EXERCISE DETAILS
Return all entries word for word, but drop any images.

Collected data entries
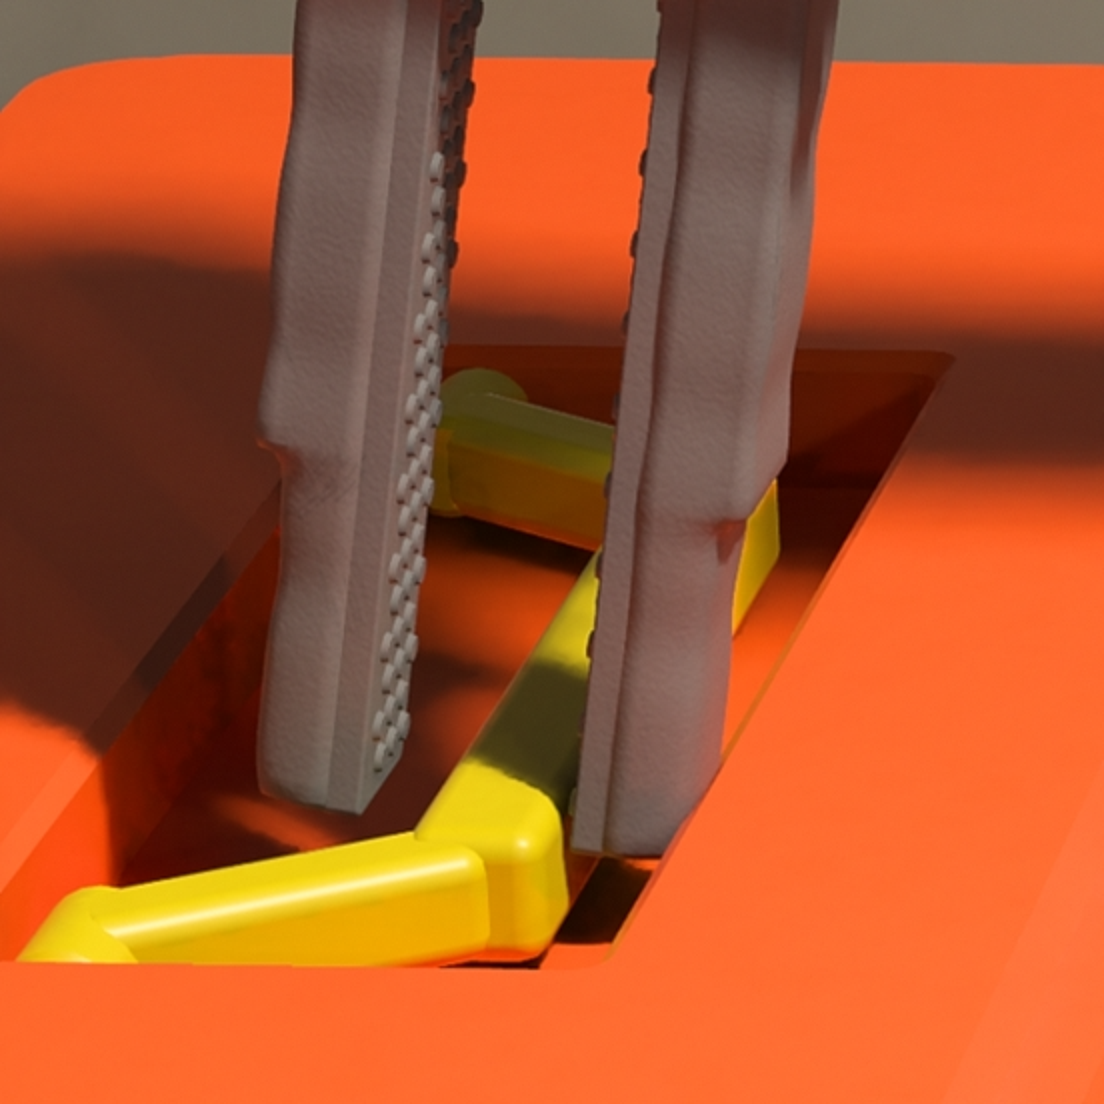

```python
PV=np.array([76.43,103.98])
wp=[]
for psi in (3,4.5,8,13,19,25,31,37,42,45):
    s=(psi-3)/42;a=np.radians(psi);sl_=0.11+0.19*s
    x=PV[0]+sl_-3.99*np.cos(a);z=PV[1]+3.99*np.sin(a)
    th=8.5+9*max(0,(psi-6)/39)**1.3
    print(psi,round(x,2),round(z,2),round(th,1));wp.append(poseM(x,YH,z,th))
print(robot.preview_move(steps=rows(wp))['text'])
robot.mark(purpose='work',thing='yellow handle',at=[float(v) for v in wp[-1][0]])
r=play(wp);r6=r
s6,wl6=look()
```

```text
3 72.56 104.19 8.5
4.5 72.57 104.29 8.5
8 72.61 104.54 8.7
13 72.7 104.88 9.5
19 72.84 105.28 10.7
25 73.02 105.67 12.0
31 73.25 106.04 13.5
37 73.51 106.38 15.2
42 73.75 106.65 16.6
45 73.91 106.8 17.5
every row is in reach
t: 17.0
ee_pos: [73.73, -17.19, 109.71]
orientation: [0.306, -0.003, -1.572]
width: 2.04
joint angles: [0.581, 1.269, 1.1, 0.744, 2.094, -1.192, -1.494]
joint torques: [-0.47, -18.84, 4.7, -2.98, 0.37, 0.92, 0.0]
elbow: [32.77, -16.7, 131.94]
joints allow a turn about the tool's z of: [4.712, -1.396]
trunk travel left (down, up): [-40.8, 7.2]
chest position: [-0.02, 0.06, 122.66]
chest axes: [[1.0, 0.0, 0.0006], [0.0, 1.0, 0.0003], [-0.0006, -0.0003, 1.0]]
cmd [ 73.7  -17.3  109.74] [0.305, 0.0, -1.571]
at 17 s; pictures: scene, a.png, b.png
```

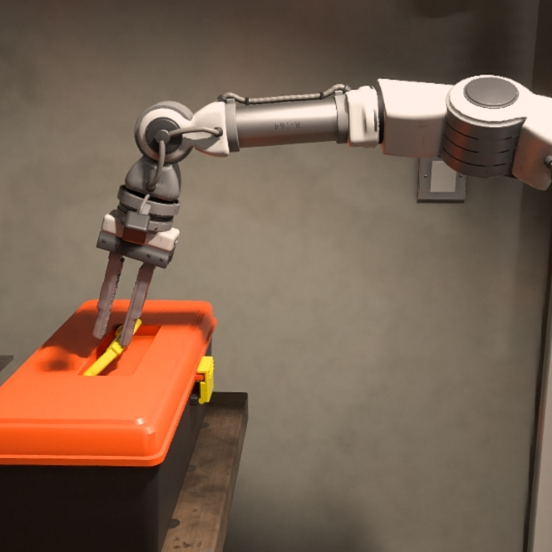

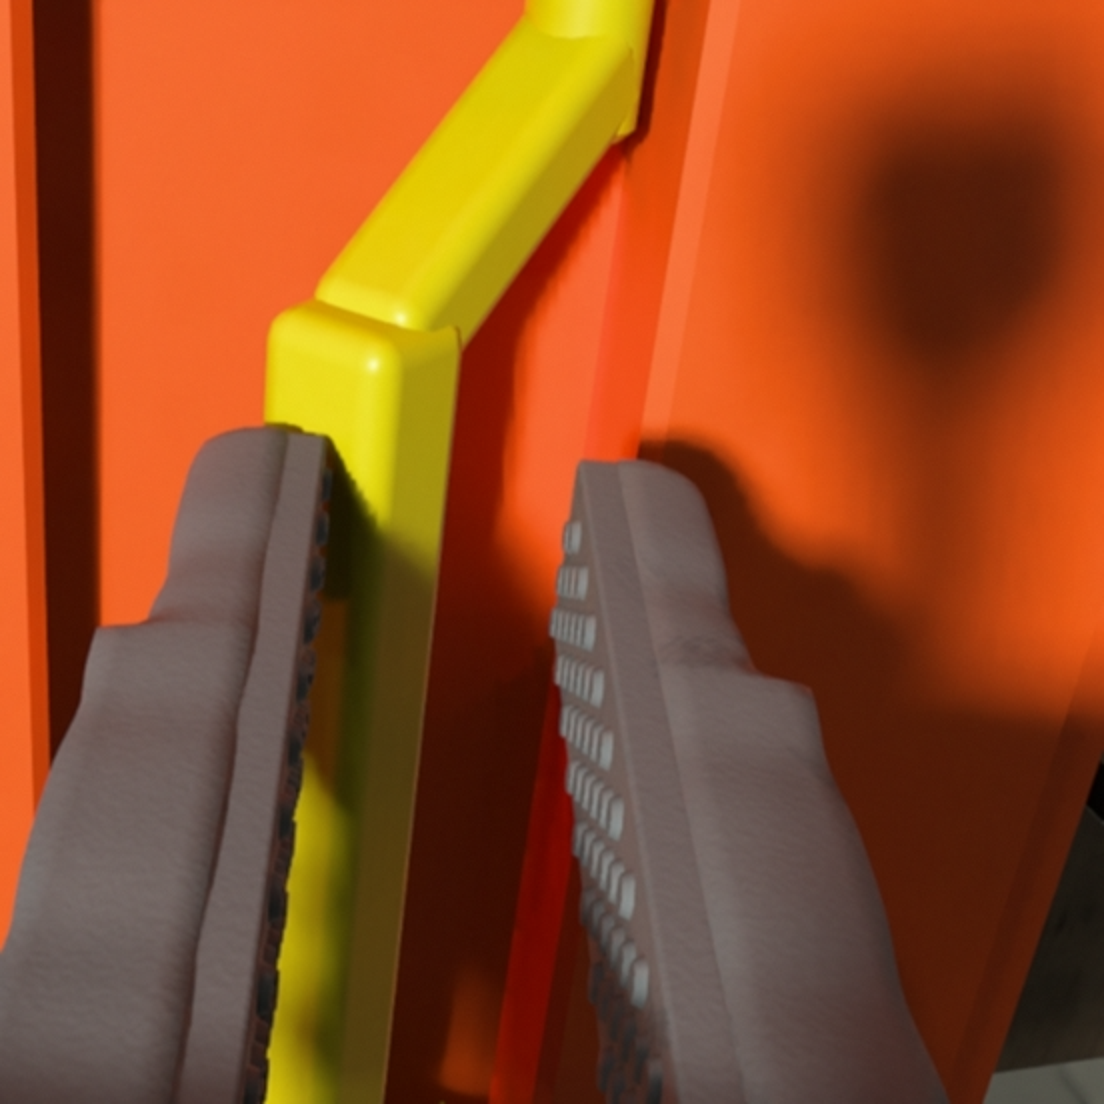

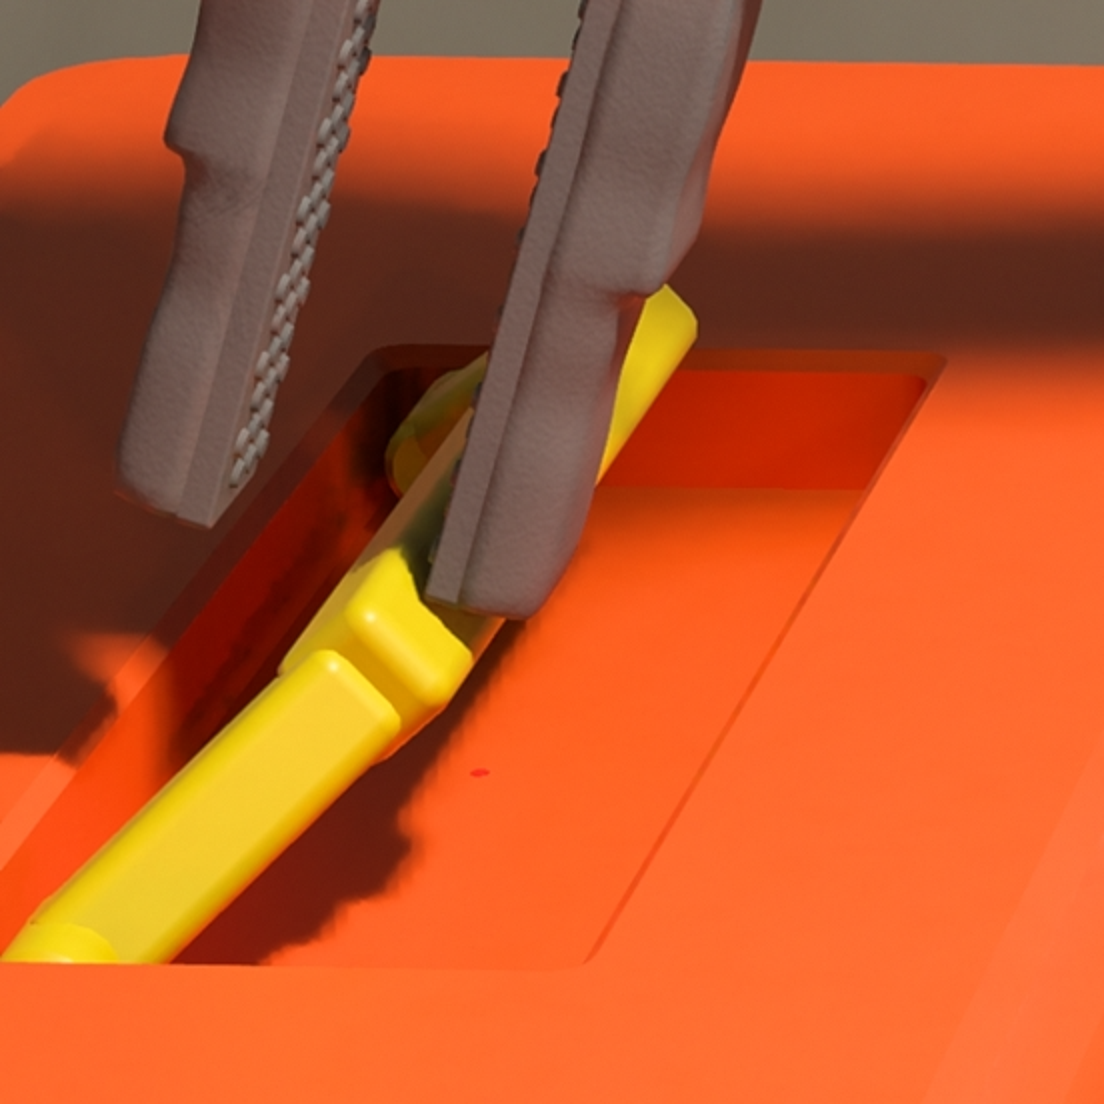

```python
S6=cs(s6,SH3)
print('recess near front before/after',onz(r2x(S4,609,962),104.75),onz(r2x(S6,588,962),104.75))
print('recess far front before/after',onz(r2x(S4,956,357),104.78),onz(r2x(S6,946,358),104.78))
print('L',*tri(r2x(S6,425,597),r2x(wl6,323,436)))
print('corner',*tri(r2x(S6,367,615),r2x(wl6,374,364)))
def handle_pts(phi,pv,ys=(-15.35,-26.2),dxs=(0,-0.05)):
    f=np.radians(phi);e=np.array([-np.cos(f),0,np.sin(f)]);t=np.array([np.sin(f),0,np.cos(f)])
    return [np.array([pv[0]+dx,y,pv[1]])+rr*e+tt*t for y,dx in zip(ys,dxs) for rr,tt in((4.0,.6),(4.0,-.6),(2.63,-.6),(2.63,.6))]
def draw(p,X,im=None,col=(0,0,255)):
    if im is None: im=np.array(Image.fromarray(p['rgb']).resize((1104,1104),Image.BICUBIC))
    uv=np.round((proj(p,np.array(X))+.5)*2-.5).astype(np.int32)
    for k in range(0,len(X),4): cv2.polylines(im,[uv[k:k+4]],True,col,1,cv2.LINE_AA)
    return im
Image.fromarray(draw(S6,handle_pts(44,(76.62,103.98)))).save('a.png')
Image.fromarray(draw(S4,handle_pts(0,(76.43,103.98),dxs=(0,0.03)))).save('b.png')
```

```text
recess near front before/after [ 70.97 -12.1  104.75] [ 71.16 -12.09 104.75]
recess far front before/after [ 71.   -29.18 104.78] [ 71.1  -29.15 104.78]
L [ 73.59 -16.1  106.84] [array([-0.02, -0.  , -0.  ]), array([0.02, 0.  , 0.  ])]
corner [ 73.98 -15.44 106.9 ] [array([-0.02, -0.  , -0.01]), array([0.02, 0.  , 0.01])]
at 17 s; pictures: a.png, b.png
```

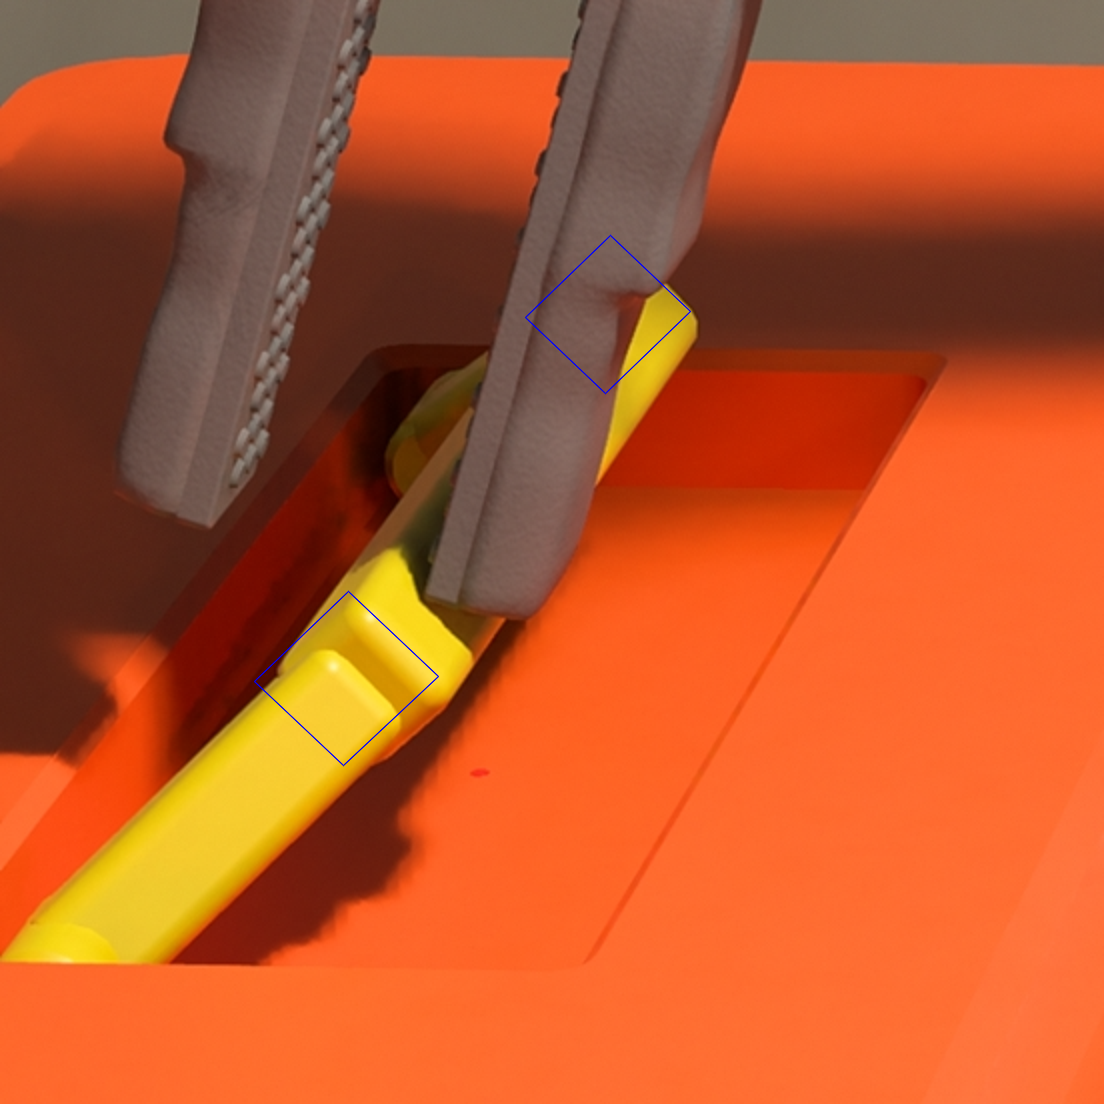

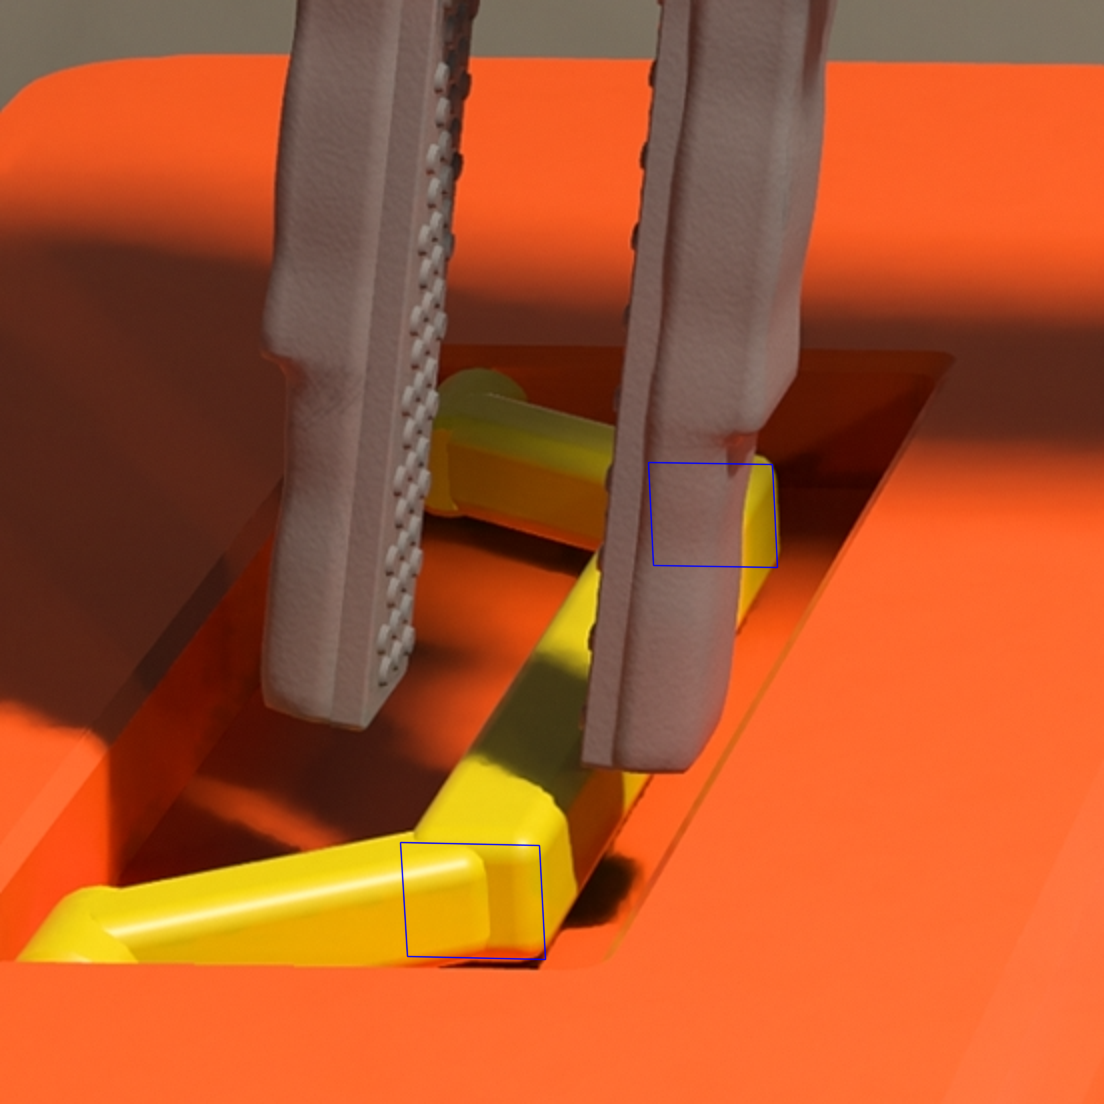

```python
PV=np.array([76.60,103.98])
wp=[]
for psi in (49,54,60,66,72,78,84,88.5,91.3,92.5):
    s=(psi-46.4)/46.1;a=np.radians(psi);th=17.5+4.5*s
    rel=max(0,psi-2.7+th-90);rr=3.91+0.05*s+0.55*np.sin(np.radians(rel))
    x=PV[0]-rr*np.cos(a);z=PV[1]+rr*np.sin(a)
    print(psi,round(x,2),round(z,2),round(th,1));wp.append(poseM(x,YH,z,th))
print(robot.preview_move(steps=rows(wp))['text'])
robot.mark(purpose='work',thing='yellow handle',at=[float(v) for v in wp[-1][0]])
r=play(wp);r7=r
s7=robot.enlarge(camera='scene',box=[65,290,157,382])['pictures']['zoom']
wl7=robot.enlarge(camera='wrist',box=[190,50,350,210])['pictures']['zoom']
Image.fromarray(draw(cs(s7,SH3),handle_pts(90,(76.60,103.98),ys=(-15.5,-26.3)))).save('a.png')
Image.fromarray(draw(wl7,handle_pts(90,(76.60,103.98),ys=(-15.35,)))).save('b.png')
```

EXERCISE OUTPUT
```python
PV=np.array([76.43,103.98])
wp=[]
for psi in (3,4.5,8,13,19,25,31,37,42,45):
    s=(psi-3)/42;a=np.radians(psi);sl_=0.11+0.19*s
    x=PV[0]+sl_-3.99*np.cos(a);z=PV[1]+3.99*np.sin(a)
    th=8.5+9*max(0,(psi-6)/39)**1.3
    print(psi,round(x,2),round(z,2),round(th,1));wp.append(poseM(x,YH,z,th))
print(robot.preview_move(steps=rows(wp))['text'])
robot.mark(purpose='work',thing='yellow handle',at=[float(v) for v in wp[-1][0]])
r=play(wp);r6=r
s6,wl6=look()
```

```text
3 72.56 104.19 8.5
4.5 72.57 104.29 8.5
8 72.61 104.54 8.7
13 72.7 104.88 9.5
19 72.84 105.28 10.7
25 73.02 105.67 12.0
31 73.25 106.04 13.5
37 73.51 106.38 15.2
42 73.75 106.65 16.6
45 73.91 106.8 17.5
every row is in reach
t: 17.0
ee_pos: [73.73, -17.19, 109.71]
orientation: [0.306, -0.003, -1.572]
width: 2.04
joint angles: [0.581, 1.269, 1.1, 0.744, 2.094, -1.192, -1.494]
joint torques: [-0.47, -18.84, 4.7, -2.98, 0.37, 0.92, 0.0]
elbow: [32.77, -16.7, 131.94]
joints allow a turn about the tool's z of: [4.712, -1.396]
trunk travel left (down, up): [-40.8, 7.2]
chest position: [-0.02, 0.06, 122.66]
chest axes: [[1.0, 0.0, 0.0006], [0.0, 1.0, 0.0003], [-0.0006, -0.0003, 1.0]]
cmd [ 73.7  -17.3  109.74] [0.305, 0.0, -1.571]
at 17 s; pictures: scene, a.png, b.png
```




```python
S6=cs(s6,SH3)
print('recess near front before/after',onz(r2x(S4,609,962),104.75),onz(r2x(S6,588,962),104.75))
print('recess far front before/after',onz(r2x(S4,956,357),104.78),onz(r2x(S6,946,358),104.78))
print('L',*tri(r2x(S6,425,597),r2x(wl6,323,436)))
print('corner',*tri(r2x(S6,367,615),r2x(wl6,374,364)))
def handle_pts(phi,pv,ys=(-15.35,-26.2),dxs=(0,-0.05)):
    f=np.radians(phi);e=np.array([-np.cos(f),0,np.sin(f)]);t=np.array([np.sin(f),0,np.cos(f)])
    return [np.array([pv[0]+dx,y,pv[1]])+rr*e+tt*t for y,dx in zip(ys,dxs) for rr,tt in((4.0,.6),(4.0,-.6),(2.63,-.6),(2.63,.6))]
def draw(p,X,im=None,col=(0,0,255)):
    if im is None: im=np.array(Image.fromarray(p['rgb']).resize((1104,1104),Image.BICUBIC))
    uv=np.round((proj(p,np.array(X))+.5)*2-.5).astype(np.int32)
    for k in range(0,len(X),4): cv2.polylines(im,[uv[k:k+4]],True,col,1,cv2.LINE_AA)
    return im
Image.fromarray(draw(S6,handle_pts(44,(76.62,103.98)))).save('a.png')
Image.fromarray(draw(S4,handle_pts(0,(76.43,103.98),dxs=(0,0.03)))).save('b.png')
```

```text
recess near front before/after [ 70.97 -12.1  104.75] [ 71.16 -12.09 104.75]
recess far front before/after [ 71.   -29.18 104.78] [ 71.1  -29.15 104.78]
L [ 73.59 -16.1  106.84] [array([-0.02, -0.  , -0.  ]), array([0.02, 0.  , 0.  ])]
corner [ 73.98 -15.44 106.9 ] [array([-0.02, -0.  , -0.01]), array([0.02, 0.  , 0.01])]
at 17 s; pictures: a.png, b.png
```



```python
PV=np.array([76.60,103.98])
wp=[]
for psi in (49,54,60,66,72,78,84,88.5,91.3,92.5):
    s=(psi-46.4)/46.1;a=np.radians(psi);th=17.5+4.5*s
    rel=max(0,psi-2.7+th-90);rr=3.91+0.05*s+0.55*np.sin(np.radians(rel))
    x=PV[0]-rr*np.cos(a);z=PV[1]+rr*np.sin(a)
    print(psi,round(x,2),round(z,2),round(th,1));wp.append(poseM(x,YH,z,th))
print(robot.preview_move(steps=rows(wp))['text'])
robot.mark(purpose='work',thing='yellow handle',at=[float(v) for v in wp[-1][0]])
r=play(wp);r7=r
s7=robot.enlarge(camera='scene',box=[65,290,157,382])['pictures']['zoom']
wl7=robot.enlarge(camera='wrist',box=[190,50,350,210])['pictures']['zoom']
Image.fromarray(draw(cs(s7,SH3),handle_pts(90,(76.60,103.98),ys=(-15.5,-26.3)))).save('a.png')
Image.fromarray(draw(wl7,handle_pts(90,(76.60,103.98),ys=(-15.35,)))).save('b.png')
```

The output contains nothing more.